Brucellosis merupakan suatu penyakit infeksi menular disebabkan oleh bakteria Brucella, menyebabkan abortus, infertilitas, gangguan reproduksi, serta penurunan produksi susu dan bersifat infeksius bagi manusia. Tindakan pengendalian brucellosis sapi spesifik, antara lain: regulasi penanggulangan brucellosis, karantina yang ketat, pembinasaan segera hewan yang mati, kotoran atau material kandang yang tercemar dengan cara kremasi, isolasi penderita, disinfeksi kandang dan fasilitasnya, tindakan sanitasi dan higiene bagi personalia yang kontak dengan hewan penderita brucellosis untuk keselamatan dirinya sendiri. Bakteri Brucella memiliki karakteristik berupa bakteri gram negatif, tidak berspora, berbentuk kokobasilus (short rods) dengan panjang 0,6 – 1,5 µm, tidak mempunyai kapsul, tidak berflagela sehingga menyebabkan bakteri ini tidak dapat bergerak (non motil). Bakteri Brucella mempunyai kemampuan daya tahan hidup pada tanah kering selama 4 hari di luar suhu kamar. Sedangkan pada tanah lembab dapat bertahan hidup selama 66 hari dan pada tanah becek mampu bertahan hidup selama 151 – 185 hari.
Ketika terinfeksi bakteri Brucella, bakteri ini dapat mempengaruhi hampir semua organ tubuh.

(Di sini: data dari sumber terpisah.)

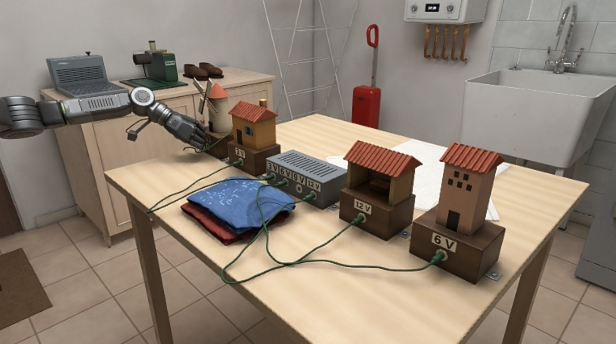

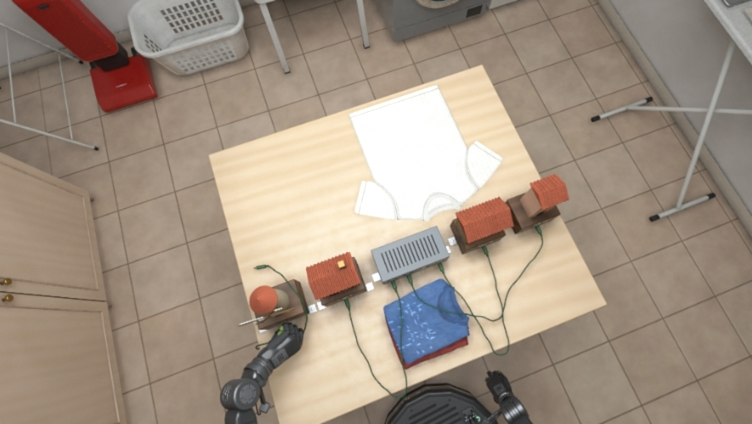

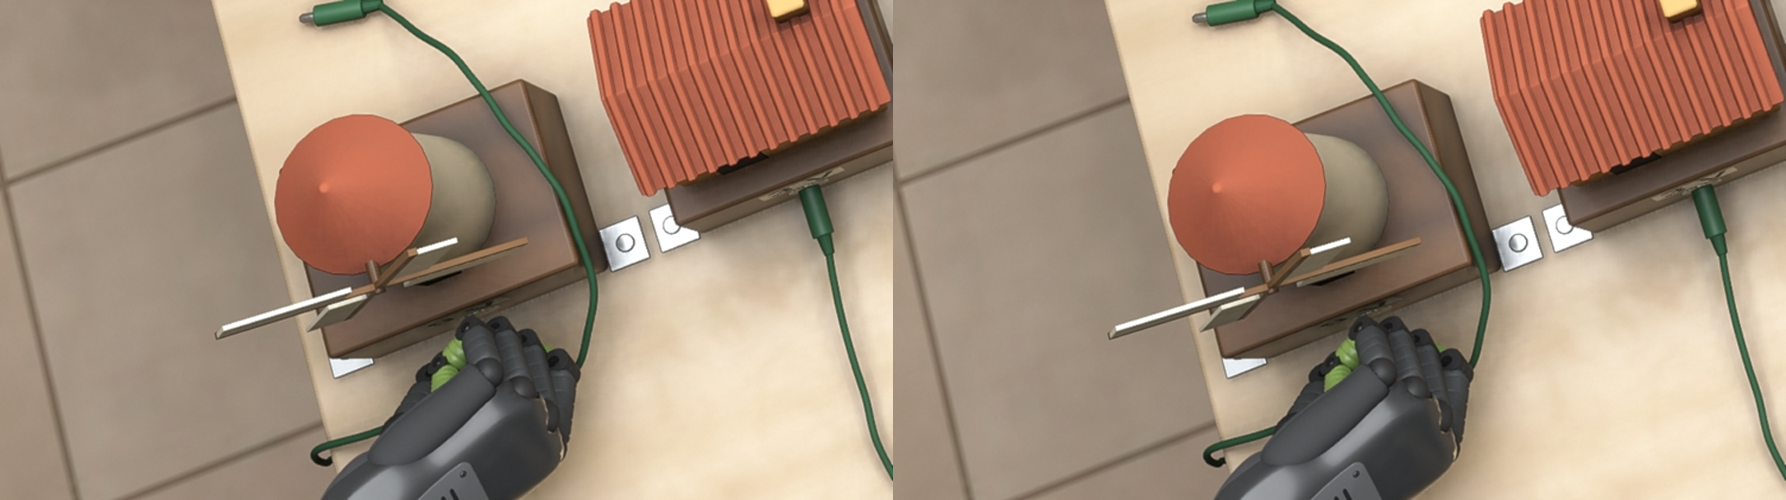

Bakteri ini akan masuk ke dalam sel epitel akan dimakan oleh neutrofil dan sel makrofag masuk ke limfoglandula. Bakteri Brucella terlokalisir dalam sistem reticuloendothelial seperti pada hati, limfa, dan sumsum tulang belakang dan akan membentuk granuloma. Bakteri Brucella bersifat fakultatif intraseluler yaitu bakteri mampu hidup dan berkembang biak dalam sel fagosit, mempunyai 5-guanosin mono fosfat yang berfungsi untuk menghambat efek bakterisidal dalam neutrofil, sehingga bakteri mampubertahan hidup dan berkembang biak di dalam sel neutrofil. Penyakit Brucellosis di Indonesia hanya dikenal sebagai penyakit repoduksi menular pada sapi yang mengakibatkan terjadinya abortus pada sapi bunting yang terinfeksi. Penyakit Brucellosis di Indonesia tidak dikenal sebagai penyakit zoonosis dan juga belum banyak diketahui oleh masyarakat di Indonesia. Hal ini karena belum pernah dilaporkan dan dipublikasikan terkait penyakit Brucellosis yang merupakan penyakit zoonosis. Pengobatn Brucellosis harus segera dilakukan dengan pemberian antibiotik seperti doksisiklin, streptomisin, dan rifampisin setiap hari selama minimal 6 minggu.